BDP'den iktidar ve muhalefete mevzi eleştirisi

Gültan Kışanak, "Savaş mevzilerine gitmek için birbirleriyle yarışacaklarına, 'bu ölümleri nasıl durdurabiliriz' konusunda yarışsınlar" dedi.

YAYINLAMA
GÜNCELLEME

ANKARA - BDP Genel Başkan Yardımcısı Gültan Kışanak, iktidar ve muhalefet arasında "mevziye gitme yarışı" yaşandığını iddia ederek, "Savaş mevzilerine gitmek için birbirleriyle yarışacaklarına, 'bu ölümleri nasıl durdurabiliriz' konusunda yarışsınlar" dedi.

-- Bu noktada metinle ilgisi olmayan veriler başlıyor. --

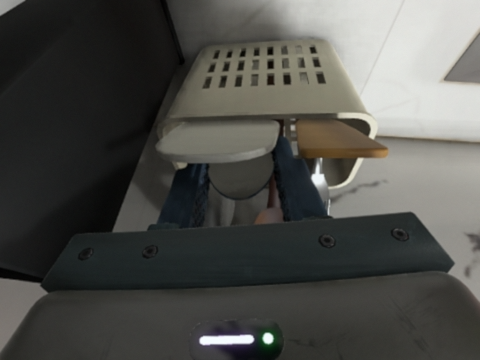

Kışanak, partisinin grup toplantısında yaptığı konuşmada, her gün ölüm haberleri gelirken iktidar ve muhalefet arasında "mevziye gitme yarışı" yaşandığını savundu. Başbakan Recep Tayyip Erdoğan'dan sonra, CHP Genel Başkanı Kemal Kılıçdaroğlu'nun da "mevziye gitme hevesinin tuttuğunu" ifade eden Kışanak, şunları söyledi:

"Savaş mevzilerine gitmek için birbirleriyle yarışacaklarına, 'bu ölümleri nasıl durdurabiliriz, bu konuda nasıl politikalar üretebiliriz' konularında yarışsınlar. Geçmişte komando giysileri giyerek mevzilere giden Başbakanların bugünkü durumunu düşünsünler. Bu halk için mevzide, kimin nasıl durduğunun hiç önemi yok. Halkın, o mevzileri ortadan kaldıracak, gençlerin ölümünü durduracak bir iradeye ihtiyacı var.

Halkın görmek istediği, 'Sayın Başbakan'dan sonra Kılıçdaroğlu'nun mevzide nasıl duracağı' değil. Kimse bunu merak etmiyor. Bu ülkenin ihtiyacı barış ve çözüm politikalarıdır."

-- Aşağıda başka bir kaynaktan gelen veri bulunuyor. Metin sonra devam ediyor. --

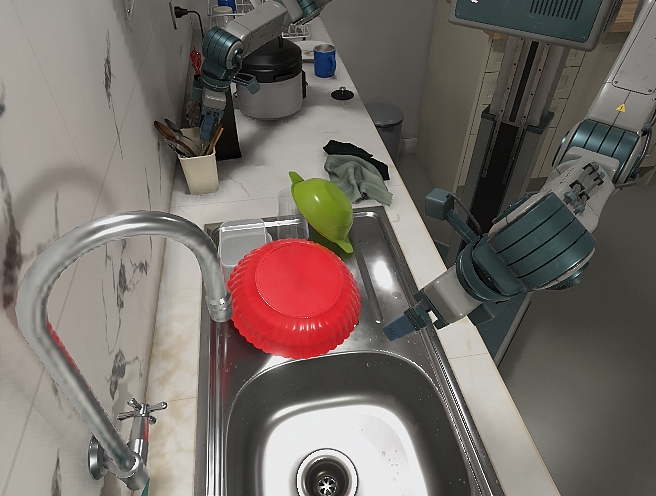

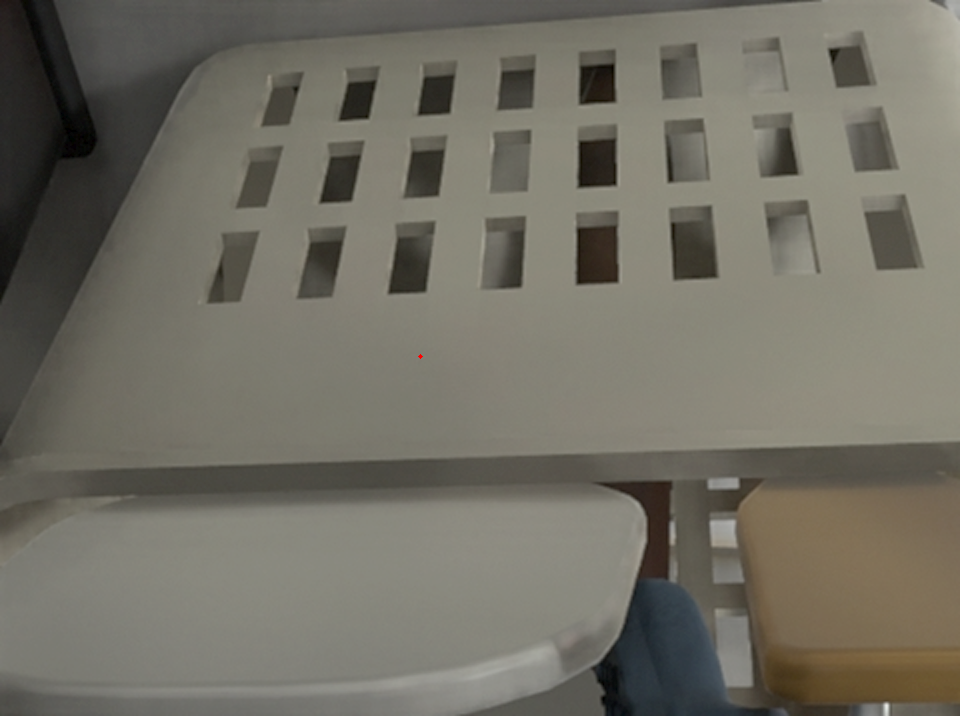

Türkiye'de yaşanan sorunlarda siyasetin en fazla sorumlu kurum olduğunu belirten Kışanak, siyasi partilerin bir bütün olarak sorumluluk alması ve çözüm bulmak konusunda çaba ve diyalog içinde olmasını önemsediklerini söyledi. Kışanak, şimdiye kadar siyasi partilerin, "çözümsüzlük politikasında ortaklaşmak" için bir araya geldiğini öne sürdü.

"Çözümsüzlüğün nedeni, zihniyet sorunu"

Başbakan Recep Tayyip Erdoğan'ın Kürt sorunu için "sabahtan akşama çözülecek bir sorun değil" dediğini belirten Kışanak, "(Sabahtan, akşama) nasıl bir vakittir? 85 yıllık Cumhuriyet tarihi boyunca 29 isyan yaşandı. Acaba 85 yıl, 'sabahtan akşama' olmamış mı?" dedi. Kışanak, çözümsüzlüğün nedeninin, zihniyet sorununda olduğunu ileri sürdü.

Kışanak, Kürt sorununun çözülebilme yollarından birinin, demokrasi ve farklılıkları kabul eden hukuksal yapının oluşturulması olduğunu belirterek, " Barışı tesis eden yaklaşım sergilenmesi, hak ve özgürlüklerin sağlanması, insanlara barış ve kardeşlik projesi konusunda samimiyetin gösterilmesi de diğer yollar içinde yer almaktadır"dedi. Kışanak, "açılım" adı altında yürütülen projenin, bu temel yolları karşılamadığını iddia etti.

Ülkede insanların birbiriyle bir sorunun olmadığını, herkesin barış ve kardeşlik içinde yaşamak istediğini belirten Kışanak, "Kimse kendilerinin kötü niyetine bu halkı alet etmesin" dedi.

Ana dilde eğitimin ülkede kimseye zarar vermeyeceğini savunan Kışanak, dünyanın bir çok ülkesinde çeşitli ana diller olduğunu söyledi. Kışanak, dünya kupası maçlarının yapıldığı Güney Afrika'nın demokrasiyle barışma sürecinin uzun olmadığını ancak bu ülkede 11 ana dilin kullanıldığını ifade etti.

Kürt sorununu çözümsüzlüğe mahkum eden temel unsurlardan birinin de "psikolojik savaş" olduğunu öne süren Kışanak, özellikle "AK Parti Hükümetine yakın" televizyon kanallarında, "kışkırtıcı ve ırkçı nitelikte" bazı program ve dizilerin yayınlandığını iddia etti.